Intel® Software Guard Extensions (Intel® SGX)
Discussion board focused on hardware-based isolation and memory encryption to provide extended code protection in solutions.

Threading in Enclave - any plans for OpenMP, TBB?

Matthias_H_Intel
Employee
1,665 Views

I can find sgx_threads as well as STL threads. But that's all I can spot.

Is there any plan to provide OpenMP support? What about TBB, Cilk+ (haven't tried Cilk yet within Enclave but I guess it won't work)

0 Kudos
1 Solution
Kuppusamy_R_Intel
1,665 Views

Yes, to the first. Each thread enters the enclave using the same eid. To answer the second questions, the “PowerTransition” sample included with the SDK makes use of threads.

 

View solution in original post

0 Kudos
11 Replies
Alexander_L_Intel
1,665 Views

Where are sgx_threads, Matthias?

0 Kudos
Juan_d_Intel
Employee
1,665 Views

SGX doesn't support thread creation/destruction inside an enclave. Thus, OpenMP and other threading libraries and/or parallel programming models cannot be easily supported. However, it is perfectly fine to write an OpenMP program that calls into an enclave during a parallel construct. Thread management is done outside the enclave and a part of the computation happens inside an enclave. Be aware that calling into an enclave has a latency higher than a normal function call so you would have to partition the work differently to minimize the overhead.

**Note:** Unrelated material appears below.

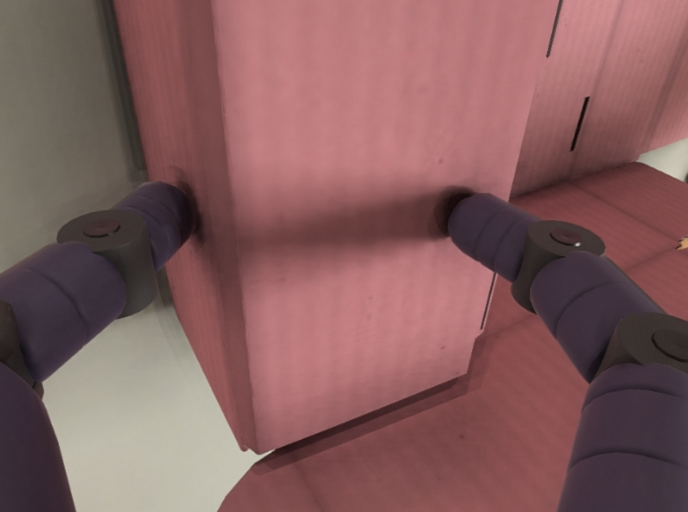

sgx_threads, which I believe refers to sgx_thread.h, provide thread synchronization mechanisms (mutex and condition variables) inside an enclave.

0 Kudos
Alexander_L_Intel
1,665 Views

Thanks Juan,

Are there syscalls allowed from an enclave?
 

Thanks in advance,

Alexander

0 Kudos
PadmaPriya_M_Intel
1,665 Views

Syscall is not supported inside the enclave. Refer the following link.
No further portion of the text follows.